While some algorithms are becoming efficient at predicting structure, biological functionality is always determined by insertion in a cell, or inferred by comparison to known structures.
The question of whether a causal chain expressed in informational language at the system level can ultimately be reduced, at least in principle, to a mechanistic causal chain at the molecular level, is the subject of a longstanding debate, complicated by the fact that biological systems are always open. We make no attempt to engage this notorious philosophical topic here, because it is irrelevant for the present discussion whether information is in fact a fundamental causal agent (which would represent a radical departure from standard physics), or may be treated merely phenomenologically as an effective causal agent.

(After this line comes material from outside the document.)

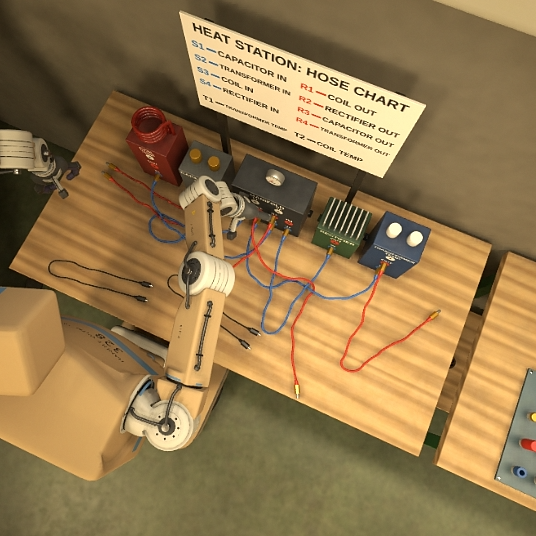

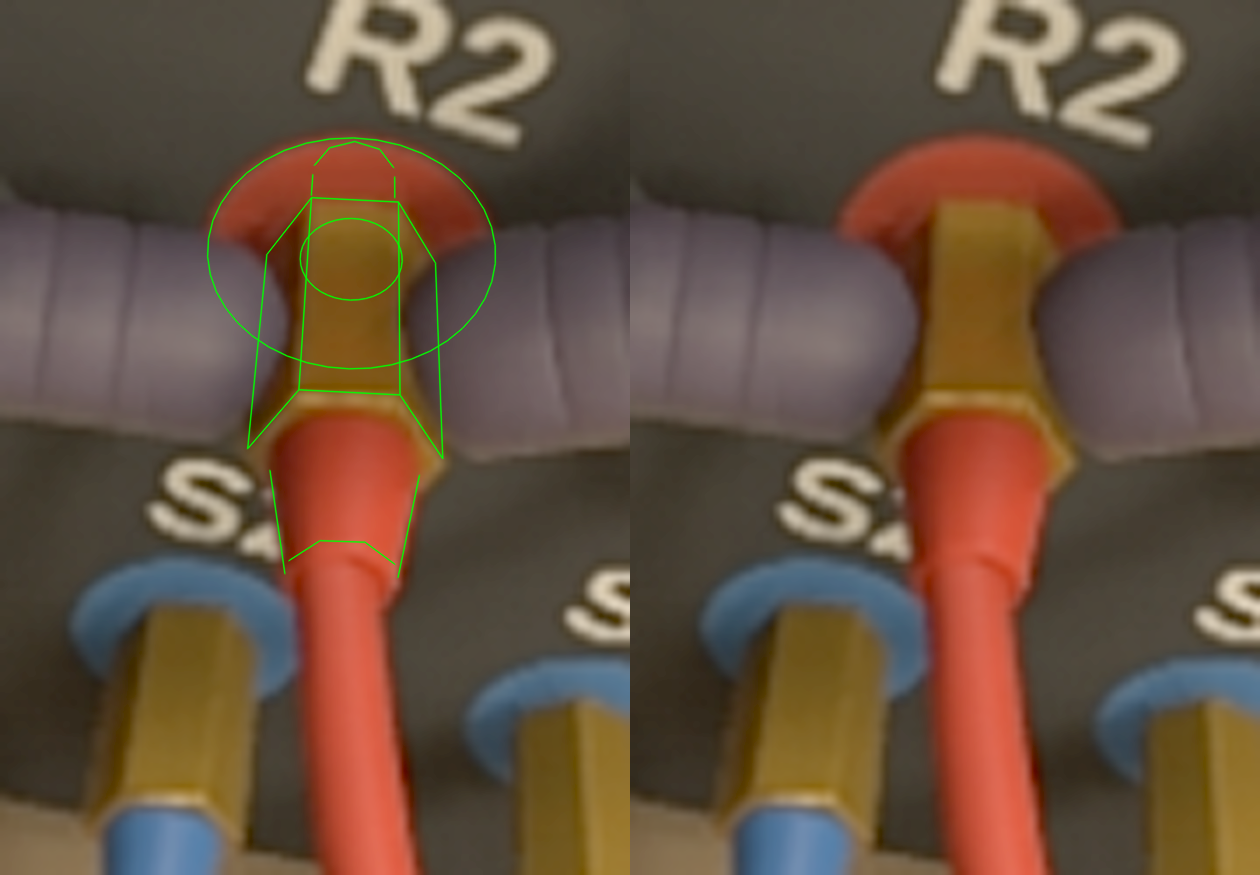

Here we define a universality class as the set of all possible objects that can be made from a given set of building blocks.
The mapping between extant life and a von Neumann automaton is rather loose. In particular, the relevant UC here (i.e. the ribosome) is not included in the universality class it operates on and it therefore does not directly construct itself. There are a host of distributed control mechanisms and self-assembly processes that contribute to the reproduction of an entire cell.
Likewise, an UC can construct any other object within its universality class if fed the appropriate instruction to do so.
The all-important dual role cited earlier is clearly implemented: DNA polymerases are oblivious to the instructions that DNA contains and will blindly copy both coding and non-coding sequences.
The informational narrative of life clearly goes beyond translation. However, this is the one place in biology where we know universality (at least in a limited sense) has taken hold. A complete mapping of epigenetic factors will probably uncover other informational protocols at work in biological systems that may have some form of associated universality, and perhaps are even more primitive.
‘Bilingual’ here means tRNA molecules that recognize both the four-letter alphabet of nucleic acids and the 20-letter alphabet of amino acids.